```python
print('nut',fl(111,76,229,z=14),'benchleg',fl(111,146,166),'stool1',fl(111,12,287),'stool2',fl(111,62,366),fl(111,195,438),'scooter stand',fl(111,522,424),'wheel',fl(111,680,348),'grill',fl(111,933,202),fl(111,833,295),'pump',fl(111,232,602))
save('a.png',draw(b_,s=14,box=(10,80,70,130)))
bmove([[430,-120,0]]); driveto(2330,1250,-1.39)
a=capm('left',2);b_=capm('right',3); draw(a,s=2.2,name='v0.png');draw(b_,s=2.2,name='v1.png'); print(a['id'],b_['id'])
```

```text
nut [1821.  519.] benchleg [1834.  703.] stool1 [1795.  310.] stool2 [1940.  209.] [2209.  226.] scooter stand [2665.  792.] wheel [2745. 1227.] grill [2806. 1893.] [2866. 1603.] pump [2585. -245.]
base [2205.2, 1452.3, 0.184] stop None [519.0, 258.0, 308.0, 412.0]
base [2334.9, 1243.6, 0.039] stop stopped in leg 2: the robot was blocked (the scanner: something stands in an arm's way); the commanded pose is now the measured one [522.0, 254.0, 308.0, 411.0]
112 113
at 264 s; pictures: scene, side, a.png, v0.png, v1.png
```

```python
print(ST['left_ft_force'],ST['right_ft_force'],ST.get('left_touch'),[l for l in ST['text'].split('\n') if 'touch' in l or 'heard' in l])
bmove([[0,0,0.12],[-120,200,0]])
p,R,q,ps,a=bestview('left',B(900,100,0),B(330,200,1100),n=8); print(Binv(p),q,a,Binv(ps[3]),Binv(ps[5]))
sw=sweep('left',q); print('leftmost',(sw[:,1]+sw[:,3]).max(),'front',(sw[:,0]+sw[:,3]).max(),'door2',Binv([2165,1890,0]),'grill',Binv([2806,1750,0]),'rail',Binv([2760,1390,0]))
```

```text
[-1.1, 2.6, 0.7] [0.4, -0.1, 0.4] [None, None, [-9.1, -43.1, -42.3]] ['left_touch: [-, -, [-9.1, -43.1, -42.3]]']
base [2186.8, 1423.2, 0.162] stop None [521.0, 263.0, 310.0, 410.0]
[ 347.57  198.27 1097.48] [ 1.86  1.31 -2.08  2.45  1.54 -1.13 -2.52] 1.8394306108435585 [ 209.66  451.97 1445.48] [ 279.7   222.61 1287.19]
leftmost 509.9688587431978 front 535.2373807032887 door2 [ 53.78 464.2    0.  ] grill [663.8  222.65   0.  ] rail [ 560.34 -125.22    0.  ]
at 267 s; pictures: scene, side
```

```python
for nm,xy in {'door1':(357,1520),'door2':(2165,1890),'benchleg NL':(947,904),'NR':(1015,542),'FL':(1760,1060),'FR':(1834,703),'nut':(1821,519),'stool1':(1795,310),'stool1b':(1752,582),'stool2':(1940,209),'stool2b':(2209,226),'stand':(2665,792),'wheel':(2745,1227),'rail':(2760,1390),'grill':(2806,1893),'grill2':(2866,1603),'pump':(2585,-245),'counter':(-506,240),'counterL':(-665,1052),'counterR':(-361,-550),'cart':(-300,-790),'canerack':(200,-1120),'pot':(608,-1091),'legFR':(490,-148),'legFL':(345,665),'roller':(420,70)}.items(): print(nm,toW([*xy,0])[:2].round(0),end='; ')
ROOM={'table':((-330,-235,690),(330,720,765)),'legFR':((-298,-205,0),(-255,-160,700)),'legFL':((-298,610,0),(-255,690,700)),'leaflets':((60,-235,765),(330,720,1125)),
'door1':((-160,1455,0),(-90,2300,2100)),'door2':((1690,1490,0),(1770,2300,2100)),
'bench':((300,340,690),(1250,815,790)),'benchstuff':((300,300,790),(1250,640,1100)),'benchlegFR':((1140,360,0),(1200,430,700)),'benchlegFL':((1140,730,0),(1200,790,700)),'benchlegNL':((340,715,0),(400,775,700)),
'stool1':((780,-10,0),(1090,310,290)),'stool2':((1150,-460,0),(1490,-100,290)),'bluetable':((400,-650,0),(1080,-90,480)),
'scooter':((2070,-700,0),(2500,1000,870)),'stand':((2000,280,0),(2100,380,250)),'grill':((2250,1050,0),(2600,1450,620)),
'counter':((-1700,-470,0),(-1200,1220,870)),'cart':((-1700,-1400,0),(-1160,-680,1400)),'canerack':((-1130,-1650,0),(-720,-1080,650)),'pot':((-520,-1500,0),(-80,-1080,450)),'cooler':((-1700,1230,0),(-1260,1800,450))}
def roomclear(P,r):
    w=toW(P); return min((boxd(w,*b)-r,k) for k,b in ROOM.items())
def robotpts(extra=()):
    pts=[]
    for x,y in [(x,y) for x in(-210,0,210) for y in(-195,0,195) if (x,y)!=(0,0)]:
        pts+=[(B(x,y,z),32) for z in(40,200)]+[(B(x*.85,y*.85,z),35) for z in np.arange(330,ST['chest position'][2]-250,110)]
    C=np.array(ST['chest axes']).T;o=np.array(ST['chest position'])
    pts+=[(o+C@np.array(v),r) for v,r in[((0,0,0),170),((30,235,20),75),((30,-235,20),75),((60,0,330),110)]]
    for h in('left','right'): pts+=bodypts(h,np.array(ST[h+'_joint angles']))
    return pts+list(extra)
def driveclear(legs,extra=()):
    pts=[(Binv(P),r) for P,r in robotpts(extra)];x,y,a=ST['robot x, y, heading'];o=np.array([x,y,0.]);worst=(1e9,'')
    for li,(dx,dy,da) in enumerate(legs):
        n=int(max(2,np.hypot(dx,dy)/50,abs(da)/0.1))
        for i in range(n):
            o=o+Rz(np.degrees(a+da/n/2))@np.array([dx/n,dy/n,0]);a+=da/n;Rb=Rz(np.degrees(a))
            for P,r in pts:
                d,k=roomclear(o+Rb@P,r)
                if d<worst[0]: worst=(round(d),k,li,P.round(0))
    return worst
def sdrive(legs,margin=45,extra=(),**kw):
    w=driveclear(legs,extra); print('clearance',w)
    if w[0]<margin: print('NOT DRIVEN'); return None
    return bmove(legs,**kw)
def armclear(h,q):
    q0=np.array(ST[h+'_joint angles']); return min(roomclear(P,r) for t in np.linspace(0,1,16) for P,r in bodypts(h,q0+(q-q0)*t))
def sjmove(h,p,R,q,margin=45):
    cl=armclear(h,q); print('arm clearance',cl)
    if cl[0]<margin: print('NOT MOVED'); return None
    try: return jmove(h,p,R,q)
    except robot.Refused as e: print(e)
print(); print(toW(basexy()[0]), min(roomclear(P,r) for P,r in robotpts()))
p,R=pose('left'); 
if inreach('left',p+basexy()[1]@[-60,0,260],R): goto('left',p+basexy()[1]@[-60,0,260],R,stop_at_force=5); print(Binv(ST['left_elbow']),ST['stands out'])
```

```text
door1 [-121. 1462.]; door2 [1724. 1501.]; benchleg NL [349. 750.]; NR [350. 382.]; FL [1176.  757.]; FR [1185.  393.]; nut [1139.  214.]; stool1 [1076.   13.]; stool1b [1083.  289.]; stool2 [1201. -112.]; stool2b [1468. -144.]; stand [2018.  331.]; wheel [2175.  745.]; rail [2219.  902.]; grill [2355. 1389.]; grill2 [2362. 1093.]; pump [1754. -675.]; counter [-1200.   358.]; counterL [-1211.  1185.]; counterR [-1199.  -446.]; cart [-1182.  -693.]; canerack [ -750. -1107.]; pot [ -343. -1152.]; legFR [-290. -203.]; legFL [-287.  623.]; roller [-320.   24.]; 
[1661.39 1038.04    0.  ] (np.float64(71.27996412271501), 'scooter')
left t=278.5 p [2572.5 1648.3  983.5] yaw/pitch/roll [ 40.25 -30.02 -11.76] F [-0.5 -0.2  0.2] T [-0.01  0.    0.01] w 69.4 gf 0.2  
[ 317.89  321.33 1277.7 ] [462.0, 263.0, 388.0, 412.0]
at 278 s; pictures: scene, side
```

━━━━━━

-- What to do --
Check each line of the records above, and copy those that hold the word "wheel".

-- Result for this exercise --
print('nut',fl(111,76,229,z=14),'benchleg',fl(111,146,166),'stool1',fl(111,12,287),'stool2',fl(111,62,366),fl(111,195,438),'scooter stand',fl(111,522,424),'wheel',fl(111,680,348),'grill',fl(111,933,202),fl(111,833,295),'pump',fl(111,232,602))
nut [1821.  519.] benchleg [1834.  703.] stool1 [1795.  310.] stool2 [1940.  209.] [2209.  226.] scooter stand [2665.  792.] wheel [2745. 1227.] grill [2806. 1893.] [2866. 1603.] pump [2585. -245.]
for nm,xy in {'door1':(357,1520),'door2':(2165,1890),'benchleg NL':(947,904),'NR':(1015,542),'FL':(1760,1060),'FR':(1834,703),'nut':(1821,519),'stool1':(1795,310),'stool1b':(1752,582),'stool2':(1940,209),'stool2b':(2209,226),'stand':(2665,792),'wheel':(2745,1227),'rail':(2760,1390),'grill':(2806,1893),'grill2':(2866,1603),'pump':(2585,-245),'counter':(-506,240),'counterL':(-665,1052),'counterR':(-361,-550),'cart':(-300,-790),'canerack':(200,-1120),'pot':(608,-1091),'legFR':(490,-148),'legFL':(345,665),'roller':(420,70)}.items(): print(nm,toW([*xy,0])[:2].round(0),end='; ')
door1 [-121. 1462.]; door2 [1724. 1501.]; benchleg NL [349. 750.]; NR [350. 382.]; FL [1176.  757.]; FR [1185.  393.]; nut [1139.  214.]; stool1 [1076.   13.]; stool1b [1083.  289.]; stool2 [1201. -112.]; stool2b [1468. -144.]; stand [2018.  331.]; wheel [2175.  745.]; rail [2219.  902.]; grill [2355. 1389.]; grill2 [2362. 1093.]; pump [1754. -675.]; counter [-1200.   358.]; counterL [-1211.  1185.]; counterR [-1199.  -446.]; cart [-1182.  -693.]; canerack [ -750. -1107.]; pot [ -343. -1152.]; legFR [-290. -203.]; legFL [-287.  623.]; roller [-320.   24.]; 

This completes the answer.